Posted 13 December 2020 - 09:40

Hello all

Here is another plot for the Honda Civic engine revving at 9,000 rpm:

The yellow curves show the Position of a pistons vs the crank angle..

The red / brown curves show the Cylinder Pressure inside the cylinders of the engine.

The cyan curve shows the total Combustion Torque from all the four cylinders.

The orange horizontal line is the Mean Torque on the crankshaft of the engine (it is the mean value of the cyan curve).
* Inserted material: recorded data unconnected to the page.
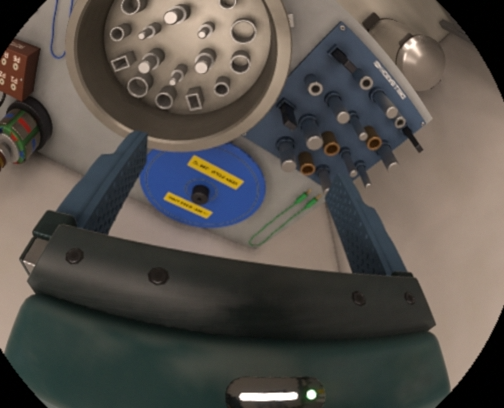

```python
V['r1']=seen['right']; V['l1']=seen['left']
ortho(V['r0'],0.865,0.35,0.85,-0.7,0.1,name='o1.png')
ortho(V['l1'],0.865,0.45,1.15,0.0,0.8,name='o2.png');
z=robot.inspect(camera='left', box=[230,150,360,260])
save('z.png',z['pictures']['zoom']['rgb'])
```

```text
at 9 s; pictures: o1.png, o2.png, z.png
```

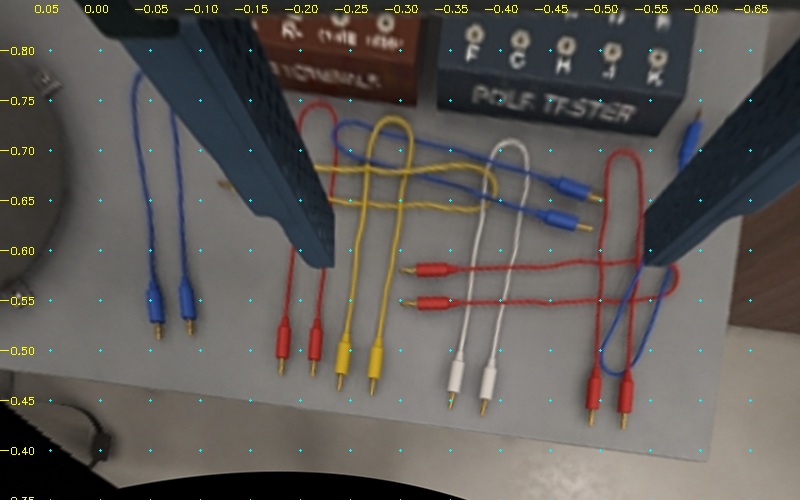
It is 170mN (the overall friction loss is taken as 20%) .

The white curve shows the total Inertia Torque.

Adding the Combustion Torque (cyan curve) and the Inertia Torque (white curve) it is taken the Combined Torque on the crankshaft (green thick curve).

This is for the case the throttle is completely opened.

In case of closed throttle valve, the Combined Torque is the Inertia Torque (I.e. the white curve).

I.e. when at 9,000rpm the gas pedal is released, the transmission line has to “deal” with a substantially larger torque: 3,200mN peak-to-peak versus 2,700mN peak-to-peak.

The green and while curves of the plot can be interpreted as follows:

Case A (green curve, full open throttle):
the car is “pushed” strongly forwards, then it is pushed backwards but less strongly, then it is pushed strongly forwards again, and so on.[/list]

Case B (white curve, closed throttle):
the car is “pushed” strongly (as strongly as in the case A) forwards, then it is pushed strongly backwards, then it is pushed strongly forwards again, and so on.[/list]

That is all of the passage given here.